4. Il ressort des pièces du dossier que, par courrier du 12 juin 2023, le directeur départemental des territoires et de la mer a rejeté la demande tendant à l’abrogation partielle du PPRI applicable sur la commune de Remoulins adressée au préfet du Gard par Mme B…. Or, il est constant que le directeur départemental des territoires et de la mer ne disposait d’aucune délégation, consentie par le représentant de l’Etat dans le département, lui donnant compétence pour prendre ou signer la décision refusant d’abroger le PPRI de Remoulins. Dans ces conditions, la requérante est fondée à soutenir que la décision attaquée est entachée d’un vice d’incompétence de son auteur.

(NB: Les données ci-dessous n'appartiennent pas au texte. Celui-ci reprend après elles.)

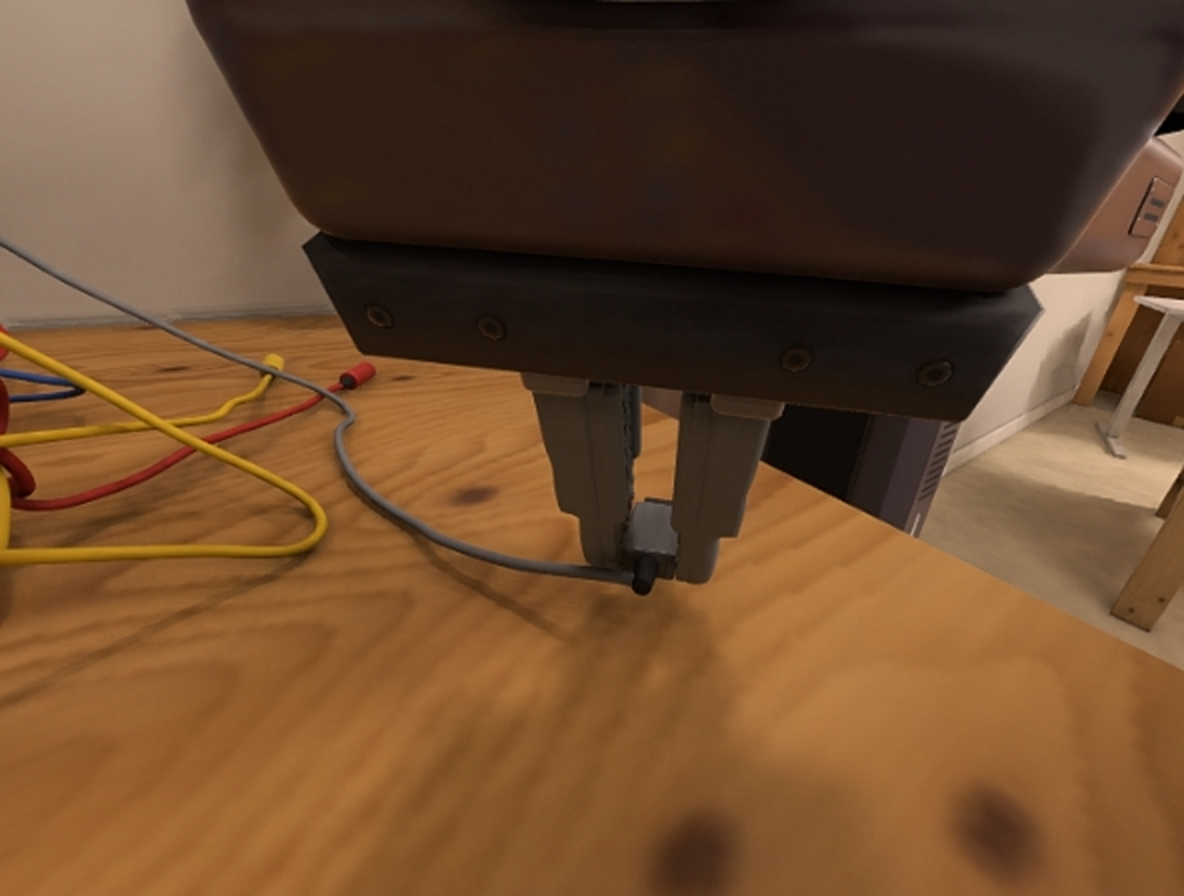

Par suite, le moyen doit être accueilli.
5. Il résulte de ce qui précède que, sans qu’il soit besoin de se prononcer sur les autres moyens de la requête, la requérante est fondée à demander l’annulation de la décision par laquelle le directeur départemental des territoires et de la mer a rejeté sa demande tendant à l’abrogation du plan de prévention des risques d’inondation applicable sur la commune de Remoulins en tant qu’il classe la parcelle cadastrée section AM n°303 en zone R-NU.
Sur l’injonction sollicitée :
6. L’exécution de la présente décision implique seulement qu’il soit ordonné au préfet du Gard de réexaminer la demande de Mme B… dans le délai de deux mois à partir de sa notification.

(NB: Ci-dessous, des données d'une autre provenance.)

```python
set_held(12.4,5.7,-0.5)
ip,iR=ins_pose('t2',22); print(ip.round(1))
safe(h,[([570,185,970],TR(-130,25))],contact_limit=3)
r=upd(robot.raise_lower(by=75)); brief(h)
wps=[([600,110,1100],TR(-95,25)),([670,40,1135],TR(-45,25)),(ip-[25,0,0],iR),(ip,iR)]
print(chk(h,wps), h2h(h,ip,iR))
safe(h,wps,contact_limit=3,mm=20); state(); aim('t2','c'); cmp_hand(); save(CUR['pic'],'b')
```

Sur les frais liés au litige :
7. Il y a lieu, dans les circonstances de l’espèce, de mettre à la charge de l’Etat la somme de 1 500 euros qui sera versée à Mme B… au titre des dispositions de l’article L. 761-1 du code de justice administrative.
D E C I D E :
Article 1er : La décision par laquelle le directeur départemental des territoires et de la mer a rejeté la demande de Mme B… tendant à l’abrogation du plan de prévention des risques d’inondation applicable sur la commune de Remoulins en tant qu’il classe la parcelle cadastrée section AM n°303 en zone R-NU est annulée.
Article 2 : Il est enjoint au préfet du Gard de réexaminer la demande de Mme B… dans le délai de deux mois à compter de la notification du présent jugement.
Article 3 : L’Etat versera à Mme B… la somme de 1 500 euros au titre de l’article L. 761-1 du code de justice administrative.
Article 4 : Le surplus des conclusions de la requête est rejeté.
Article 5 : Le présent jugement sera notifié à Mme C… B… et au préfet du Gard.
Copie sera adressée à la commune de Remoulins.
Délibéré après l’audience du 16 décembre 2025 où siégeaient :
- Mme Boyer, présidente,
- Mme Hoenen, première conseillère,
- M. Pumo, conseiller.
Rendu public par mise à disposition au greffe le 13 janvier 2026.
Le rapporteur,
J. PUMO
La présidente,
C. BOYER
La greffière,
N. LASNIER
La République mande et ordonne à la ministre de l’aménagement du territoire et de la décentralisation en ce qui la concerne ou à tous commissaires de justice à ce requis en ce qui concerne les voies de droit commun contre les parties privées, de pourvoir à l’exécution de la présente décision.